Middlemen and the Black Market
As the crisis deepened in late 2024, the price of a day-old chick rose from about N1,200 to nearly N1,600 within a few months, causing desperate farmers to start relying on middlemen and agents who controlled access to hatcheries.
By early 2025, the shortage had pushed many farmers to the brink, and what previously took two weeks for delivery suddenly stretched into months. Saturday PUNCH gathered that as scarcity intensified, opportunists moved into the market. Agents allegedly began buying large chick allocations directly from hatcheries and reselling them to desperate farmers at outrageous prices.
“Many of us had to start dealing with agents. Some hatcheries demanded 100 per cent payment upfront, yet farmers would still wait four months before receiving chicks. If you booked in August, you might not get chicks until January. At that point, agents began exploiting the crisis. They would buy allocations cheaply and resell them to desperate farmers at inflated prices. Different hatcheries also had different pricing structures depending on the breed.”
Impact on Farmers and Consumers
For Sodiq Okeyode, another poultry farmer in the Ashipa area of Ogun State, the crisis has turned poultry production into a painful gamble. Like many others, he believes middlemen have hijacked the supply chain, leaving genuine farmers without direct access to hatcheries.

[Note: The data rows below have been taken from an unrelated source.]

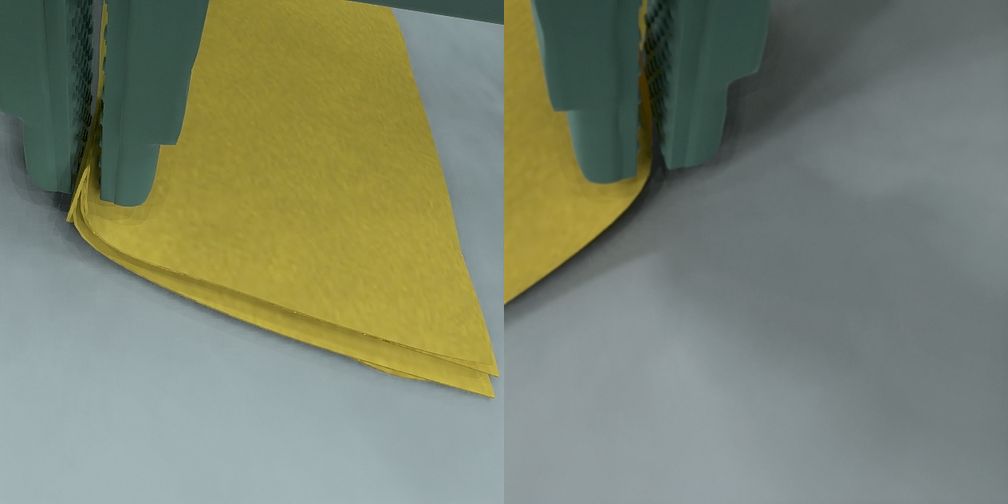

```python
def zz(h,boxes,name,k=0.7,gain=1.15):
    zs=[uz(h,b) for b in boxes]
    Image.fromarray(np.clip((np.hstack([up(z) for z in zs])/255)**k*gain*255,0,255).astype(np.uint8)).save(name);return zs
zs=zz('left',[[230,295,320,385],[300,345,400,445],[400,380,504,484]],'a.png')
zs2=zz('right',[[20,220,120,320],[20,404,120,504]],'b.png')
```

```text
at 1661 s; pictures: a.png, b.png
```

According to him, some buyers purchase large quantities directly from hatcheries and resell them at inflated prices, leaving real farmers stranded. “Things are no longer as easy as they used to be. Before now, once you made payment, you could receive your chicks within two weeks. But currently, it is very difficult for farmers to get day-old chicks directly from hatcheries.”
Structural Challenges and Economic Factors
A technical director at a hatchery in Oyo State, Mr Kunle Ogunwomoju, blamed the lingering scarcity and rising cost of day-old chicks on the economic disruptions triggered by the 2023 cash crunch, fuel subsidy removal, and foreign exchange reforms. According to him, the policies severely destabilised poultry production nationwide.
He explained that the cashless policy introduced by the Central Bank of Nigeria disrupted supply chains across the poultry sector, while the removal of fuel subsidy and the unification of the foreign exchange market increased production costs and affected the importation of grandparent stock used by hatcheries.
Government and Stakeholder Responses
Despite the challenges, stakeholders are calling for urgent interventions. The Ogun State Chairman of the Poultry Association of Nigeria, Yinka Lawal, identified insecurity in farming communities, transportation challenges, reduced hatchery capacity, and rising demand for poultry products as major contributors to the widening gap between supply and demand for chicks nationwide.
He called for affordable access to feed ingredients, foreign exchange support for critical inputs, low-interest financing, improved electricity supply, and targeted recovery support for poultry businesses.
The Broader Implications
Poultry remains a critical sector for Nigeria’s food security, supplying high-quality protein through meat and eggs while creating employment opportunities for millions of Nigerians. However, the current crisis threatens to push this essential source of protein beyond the reach of ordinary citizens.
As the industry struggles to recover, the need for coordinated efforts between government agencies and stakeholders becomes more pressing. Only through sustained support and strategic interventions can the poultry sector regain its stability and continue to meet the nutritional needs of the Nigerian population.